Trump est en guerre... contre la révolution et le communisme !

Interventions au Venezuela, au Yémen, au Groenland en Iran : l’impérialisme US a-t-il pour ennemi la City de Londres ou la révolution prolétarienne ?

La guerre contre l’Iran

C’est seulement du point de vue de la révolution socialiste mondiale que l’on peut comprendre des événements tels que la récente guerre des USA et d’Israël contre l’Iran. Et c’est seulement par de la propagande pour cette révolution mondiale en France, que les révolutionnaires peuvent agir ici.

Le fait qu’en France aucun parti n’ait ces objectifs est illustré par la pauvreté des analyses proposées aux exploités.
Des partis comme LO, RO ou le NPA-R, qui ne vivent que pour les élections syndicales et politiques, ne font que reprendre les moins bonnes analyses des "spécialistes" bourgeois.

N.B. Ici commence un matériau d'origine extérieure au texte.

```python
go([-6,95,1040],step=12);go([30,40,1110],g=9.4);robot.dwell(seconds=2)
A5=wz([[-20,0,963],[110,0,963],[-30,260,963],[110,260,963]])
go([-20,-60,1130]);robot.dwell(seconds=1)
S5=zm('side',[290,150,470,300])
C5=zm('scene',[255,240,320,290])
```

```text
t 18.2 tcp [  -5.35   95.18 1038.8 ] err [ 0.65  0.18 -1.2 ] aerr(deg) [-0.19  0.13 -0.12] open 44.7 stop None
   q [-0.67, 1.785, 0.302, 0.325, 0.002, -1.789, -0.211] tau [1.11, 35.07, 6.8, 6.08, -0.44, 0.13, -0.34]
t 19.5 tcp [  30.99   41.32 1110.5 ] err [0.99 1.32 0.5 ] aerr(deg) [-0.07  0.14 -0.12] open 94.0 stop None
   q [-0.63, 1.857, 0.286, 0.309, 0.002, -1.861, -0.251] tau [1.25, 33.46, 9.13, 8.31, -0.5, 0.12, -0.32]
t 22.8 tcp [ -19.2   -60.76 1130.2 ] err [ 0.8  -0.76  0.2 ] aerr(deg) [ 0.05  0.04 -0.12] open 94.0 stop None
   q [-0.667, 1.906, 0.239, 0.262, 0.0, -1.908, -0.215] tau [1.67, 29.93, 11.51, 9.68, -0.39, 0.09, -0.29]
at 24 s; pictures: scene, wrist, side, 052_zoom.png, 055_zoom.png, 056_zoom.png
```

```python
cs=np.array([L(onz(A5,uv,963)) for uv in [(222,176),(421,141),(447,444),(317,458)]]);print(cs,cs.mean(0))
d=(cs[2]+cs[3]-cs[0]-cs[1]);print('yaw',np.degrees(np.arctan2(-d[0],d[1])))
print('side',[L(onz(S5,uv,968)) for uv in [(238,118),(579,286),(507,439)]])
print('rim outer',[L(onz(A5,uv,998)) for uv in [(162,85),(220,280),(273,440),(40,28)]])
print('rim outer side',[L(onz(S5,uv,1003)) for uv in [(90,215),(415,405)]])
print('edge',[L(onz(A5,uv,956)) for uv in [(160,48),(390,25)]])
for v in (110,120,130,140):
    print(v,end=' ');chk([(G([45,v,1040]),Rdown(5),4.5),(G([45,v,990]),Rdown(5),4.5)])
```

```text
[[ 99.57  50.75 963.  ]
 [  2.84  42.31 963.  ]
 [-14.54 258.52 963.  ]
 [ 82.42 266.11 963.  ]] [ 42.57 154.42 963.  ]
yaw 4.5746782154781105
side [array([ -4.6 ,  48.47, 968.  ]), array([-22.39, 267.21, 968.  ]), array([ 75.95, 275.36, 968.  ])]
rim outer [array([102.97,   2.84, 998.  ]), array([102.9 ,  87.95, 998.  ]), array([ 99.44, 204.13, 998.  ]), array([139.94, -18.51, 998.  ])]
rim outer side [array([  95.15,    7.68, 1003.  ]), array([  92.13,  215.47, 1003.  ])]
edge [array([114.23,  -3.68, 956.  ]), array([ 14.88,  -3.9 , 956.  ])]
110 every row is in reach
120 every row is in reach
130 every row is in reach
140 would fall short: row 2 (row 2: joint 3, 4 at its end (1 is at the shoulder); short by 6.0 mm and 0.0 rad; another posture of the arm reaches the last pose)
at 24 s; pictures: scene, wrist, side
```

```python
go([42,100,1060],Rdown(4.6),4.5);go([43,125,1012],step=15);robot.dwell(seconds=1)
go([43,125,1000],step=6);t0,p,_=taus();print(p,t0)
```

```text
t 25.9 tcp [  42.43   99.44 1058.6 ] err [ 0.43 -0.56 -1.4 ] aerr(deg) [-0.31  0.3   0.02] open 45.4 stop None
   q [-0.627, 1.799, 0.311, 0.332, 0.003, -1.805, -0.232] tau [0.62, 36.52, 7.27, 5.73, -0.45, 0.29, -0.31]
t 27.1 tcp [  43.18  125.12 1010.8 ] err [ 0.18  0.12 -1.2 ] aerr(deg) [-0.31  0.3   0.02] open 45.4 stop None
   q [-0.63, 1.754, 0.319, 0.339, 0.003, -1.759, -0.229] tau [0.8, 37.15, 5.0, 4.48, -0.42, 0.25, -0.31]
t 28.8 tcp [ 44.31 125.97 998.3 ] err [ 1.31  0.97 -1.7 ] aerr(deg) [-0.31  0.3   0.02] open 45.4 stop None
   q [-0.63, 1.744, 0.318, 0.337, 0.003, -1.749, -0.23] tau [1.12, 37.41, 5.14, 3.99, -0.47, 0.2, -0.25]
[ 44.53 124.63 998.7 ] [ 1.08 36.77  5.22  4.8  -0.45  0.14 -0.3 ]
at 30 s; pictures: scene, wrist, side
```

En premier lieu, il parait que les USA auraient subi une défaite ! Si c’est le cas, le réflexe des révolutionnaires, après les expériences de 1870 en France, 1905 et 1917 en Russie, 1918 en Allemagne et en Autriche-Hongrie, est d’utiliser l’affaiblissement de leur impérialisme pour appuyer les mouvements révolutionnaires qui ne manqueront de se déclencher.

Le parti du candidat Anasse Kazib écrivait triomphalement en mai dernier :

Pour la première fois depuis des décennies, l’impérialisme étatsunien est tenu en échec par une nation opprimée. Cette situation nouvelle met en lumière la crise d’hégémonie de l’impérialisme étasunien et ouvre des perspectives historiques pour les exploités et les opprimés du Moyen-Orient et du monde entier.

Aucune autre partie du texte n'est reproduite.